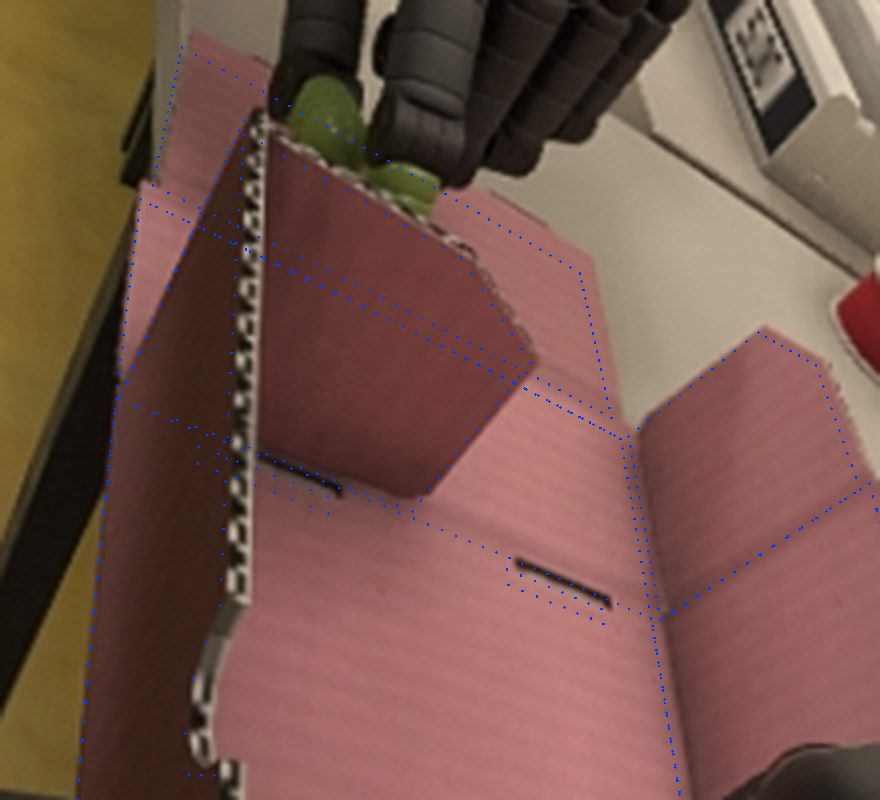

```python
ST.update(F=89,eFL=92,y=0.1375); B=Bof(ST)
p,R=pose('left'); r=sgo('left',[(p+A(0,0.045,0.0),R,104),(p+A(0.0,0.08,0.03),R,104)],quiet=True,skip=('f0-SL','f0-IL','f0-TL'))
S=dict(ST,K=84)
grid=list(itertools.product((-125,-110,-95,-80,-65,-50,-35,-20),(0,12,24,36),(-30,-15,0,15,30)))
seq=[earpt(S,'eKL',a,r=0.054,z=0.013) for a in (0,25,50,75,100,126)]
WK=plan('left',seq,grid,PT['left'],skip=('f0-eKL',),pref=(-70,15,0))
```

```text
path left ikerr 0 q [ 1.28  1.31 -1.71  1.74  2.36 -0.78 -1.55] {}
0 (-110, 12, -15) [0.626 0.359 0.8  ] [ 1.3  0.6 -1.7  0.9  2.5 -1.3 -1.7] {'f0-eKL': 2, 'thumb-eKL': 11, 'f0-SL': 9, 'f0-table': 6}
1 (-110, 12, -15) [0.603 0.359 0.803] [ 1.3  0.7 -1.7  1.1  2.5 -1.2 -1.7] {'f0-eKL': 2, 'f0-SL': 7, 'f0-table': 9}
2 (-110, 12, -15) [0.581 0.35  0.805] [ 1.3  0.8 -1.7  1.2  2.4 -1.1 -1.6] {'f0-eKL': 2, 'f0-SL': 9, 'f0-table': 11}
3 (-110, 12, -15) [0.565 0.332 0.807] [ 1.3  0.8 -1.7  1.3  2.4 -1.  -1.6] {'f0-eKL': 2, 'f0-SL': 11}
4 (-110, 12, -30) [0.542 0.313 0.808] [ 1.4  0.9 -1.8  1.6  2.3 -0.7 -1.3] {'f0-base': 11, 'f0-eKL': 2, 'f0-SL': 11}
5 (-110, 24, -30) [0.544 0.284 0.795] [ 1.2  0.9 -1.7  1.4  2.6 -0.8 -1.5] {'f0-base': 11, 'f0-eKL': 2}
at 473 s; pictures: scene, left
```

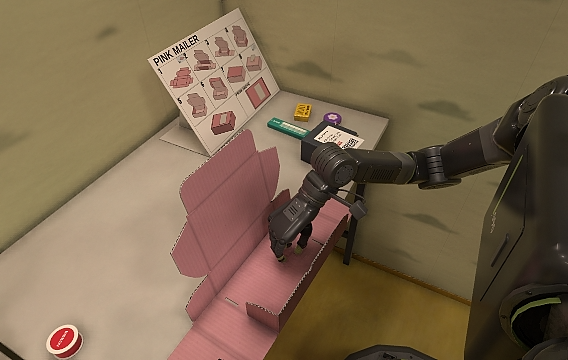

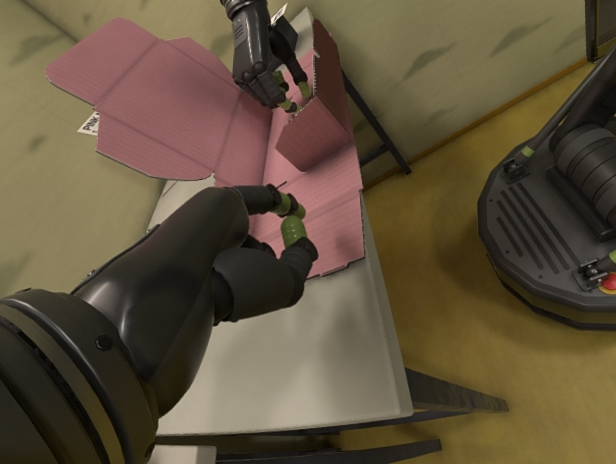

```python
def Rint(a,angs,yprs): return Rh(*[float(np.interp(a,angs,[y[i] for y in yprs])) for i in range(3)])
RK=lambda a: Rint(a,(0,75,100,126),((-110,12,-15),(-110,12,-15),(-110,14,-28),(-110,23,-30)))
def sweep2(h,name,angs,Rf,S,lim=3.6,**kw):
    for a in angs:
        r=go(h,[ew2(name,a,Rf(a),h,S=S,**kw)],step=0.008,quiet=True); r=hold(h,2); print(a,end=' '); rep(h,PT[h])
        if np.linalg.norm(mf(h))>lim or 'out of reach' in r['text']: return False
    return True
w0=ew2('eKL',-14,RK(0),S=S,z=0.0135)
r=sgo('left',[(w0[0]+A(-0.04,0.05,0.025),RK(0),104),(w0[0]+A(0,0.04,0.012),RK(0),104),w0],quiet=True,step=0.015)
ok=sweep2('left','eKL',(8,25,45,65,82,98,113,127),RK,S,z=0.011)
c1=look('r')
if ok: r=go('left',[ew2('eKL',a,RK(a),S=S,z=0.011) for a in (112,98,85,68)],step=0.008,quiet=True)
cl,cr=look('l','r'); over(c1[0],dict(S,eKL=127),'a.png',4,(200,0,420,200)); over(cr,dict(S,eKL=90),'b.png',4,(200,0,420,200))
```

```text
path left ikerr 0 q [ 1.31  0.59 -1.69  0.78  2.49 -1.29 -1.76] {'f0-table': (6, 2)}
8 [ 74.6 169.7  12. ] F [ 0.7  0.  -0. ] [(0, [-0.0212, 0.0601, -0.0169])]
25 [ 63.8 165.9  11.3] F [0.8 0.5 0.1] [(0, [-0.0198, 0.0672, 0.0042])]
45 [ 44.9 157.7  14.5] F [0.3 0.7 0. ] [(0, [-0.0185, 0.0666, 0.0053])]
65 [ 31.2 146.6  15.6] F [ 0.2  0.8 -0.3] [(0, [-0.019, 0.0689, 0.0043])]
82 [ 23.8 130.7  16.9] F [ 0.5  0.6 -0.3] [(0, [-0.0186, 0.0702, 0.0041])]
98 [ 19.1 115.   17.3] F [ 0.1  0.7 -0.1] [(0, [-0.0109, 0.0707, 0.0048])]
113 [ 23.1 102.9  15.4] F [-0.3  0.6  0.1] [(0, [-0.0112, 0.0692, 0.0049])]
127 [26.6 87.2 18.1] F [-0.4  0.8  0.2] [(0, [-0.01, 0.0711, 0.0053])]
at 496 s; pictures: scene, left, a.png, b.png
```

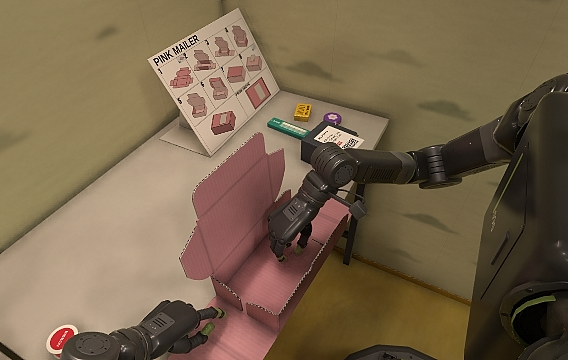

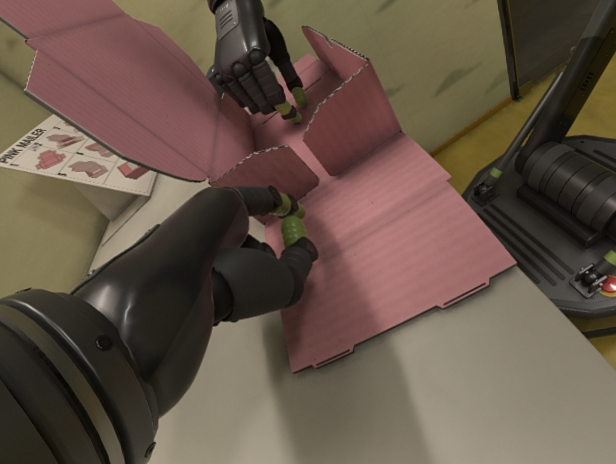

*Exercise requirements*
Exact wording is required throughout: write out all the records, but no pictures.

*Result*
```python
ST.update(F=89,eFL=92,y=0.1375); B=Bof(ST)
p,R=pose('left'); r=sgo('left',[(p+A(0,0.045,0.0),R,104),(p+A(0.0,0.08,0.03),R,104)],quiet=True,skip=('f0-SL','f0-IL','f0-TL'))
S=dict(ST,K=84)
grid=list(itertools.product((-125,-110,-95,-80,-65,-50,-35,-20),(0,12,24,36),(-30,-15,0,15,30)))
seq=[earpt(S,'eKL',a,r=0.054,z=0.013) for a in (0,25,50,75,100,126)]
WK=plan('left',seq,grid,PT['left'],skip=('f0-eKL',),pref=(-70,15,0))
```

```text
path left ikerr 0 q [ 1.28  1.31 -1.71  1.74  2.36 -0.78 -1.55] {}
0 (-110, 12, -15) [0.626 0.359 0.8  ] [ 1.3  0.6 -1.7  0.9  2.5 -1.3 -1.7] {'f0-eKL': 2, 'thumb-eKL': 11, 'f0-SL': 9, 'f0-table': 6}
1 (-110, 12, -15) [0.603 0.359 0.803] [ 1.3  0.7 -1.7  1.1  2.5 -1.2 -1.7] {'f0-eKL': 2, 'f0-SL': 7, 'f0-table': 9}
2 (-110, 12, -15) [0.581 0.35  0.805] [ 1.3  0.8 -1.7  1.2  2.4 -1.1 -1.6] {'f0-eKL': 2, 'f0-SL': 9, 'f0-table': 11}
3 (-110, 12, -15) [0.565 0.332 0.807] [ 1.3  0.8 -1.7  1.3  2.4 -1.  -1.6] {'f0-eKL': 2, 'f0-SL': 11}
4 (-110, 12, -30) [0.542 0.313 0.808] [ 1.4  0.9 -1.8  1.6  2.3 -0.7 -1.3] {'f0-base': 11, 'f0-eKL': 2, 'f0-SL': 11}
5 (-110, 24, -30) [0.544 0.284 0.795] [ 1.2  0.9 -1.7  1.4  2.6 -0.8 -1.5] {'f0-base': 11, 'f0-eKL': 2}
at 473 s; pictures: scene, left
```



```python
def Rint(a,angs,yprs): return Rh(*[float(np.interp(a,angs,[y[i] for y in yprs])) for i in range(3)])
RK=lambda a: Rint(a,(0,75,100,126),((-110,12,-15),(-110,12,-15),(-110,14,-28),(-110,23,-30)))
def sweep2(h,name,angs,Rf,S,lim=3.6,**kw):
    for a in angs:
        r=go(h,[ew2(name,a,Rf(a),h,S=S,**kw)],step=0.008,quiet=True); r=hold(h,2); print(a,end=' '); rep(h,PT[h])
        if np.linalg.norm(mf(h))>lim or 'out of reach' in r['text']: return False
    return True
w0=ew2('eKL',-14,RK(0),S=S,z=0.0135)
r=sgo('left',[(w0[0]+A(-0.04,0.05,0.025),RK(0),104),(w0[0]+A(0,0.04,0.012),RK(0),104),w0],quiet=True,step=0.015)
ok=sweep2('left','eKL',(8,25,45,65,82,98,113,127),RK,S,z=0.011)
c1=look('r')
if ok: r=go('left',[ew2('eKL',a,RK(a),S=S,z=0.011) for a in (112,98,85,68)],step=0.008,quiet=True)
cl,cr=look('l','r'); over(c1[0],dict(S,eKL=127),'a.png',4,(200,0,420,200)); over(cr,dict(S,eKL=90),'b.png',4,(200,0,420,200))
```

```text
path left ikerr 0 q [ 1.31  0.59 -1.69  0.78  2.49 -1.29 -1.76] {'f0-table': (6, 2)}
8 [ 74.6 169.7  12. ] F [ 0.7  0.  -0. ] [(0, [-0.0212, 0.0601, -0.0169])]
25 [ 63.8 165.9  11.3] F [0.8 0.5 0.1] [(0, [-0.0198, 0.0672, 0.0042])]
45 [ 44.9 157.7  14.5] F [0.3 0.7 0. ] [(0, [-0.0185, 0.0666, 0.0053])]
65 [ 31.2 146.6  15.6] F [ 0.2  0.8 -0.3] [(0, [-0.019, 0.0689, 0.0043])]
82 [ 23.8 130.7  16.9] F [ 0.5  0.6 -0.3] [(0, [-0.0186, 0.0702, 0.0041])]
98 [ 19.1 115.   17.3] F [ 0.1  0.7 -0.1] [(0, [-0.0109, 0.0707, 0.0048])]
113 [ 23.1 102.9  15.4] F [-0.3  0.6  0.1] [(0, [-0.0112, 0.0692, 0.0049])]
127 [26.6 87.2 18.1] F [-0.4  0.8  0.2] [(0, [-0.01, 0.0711, 0.0053])]
at 496 s; pictures: scene, left, a.png, b.png
```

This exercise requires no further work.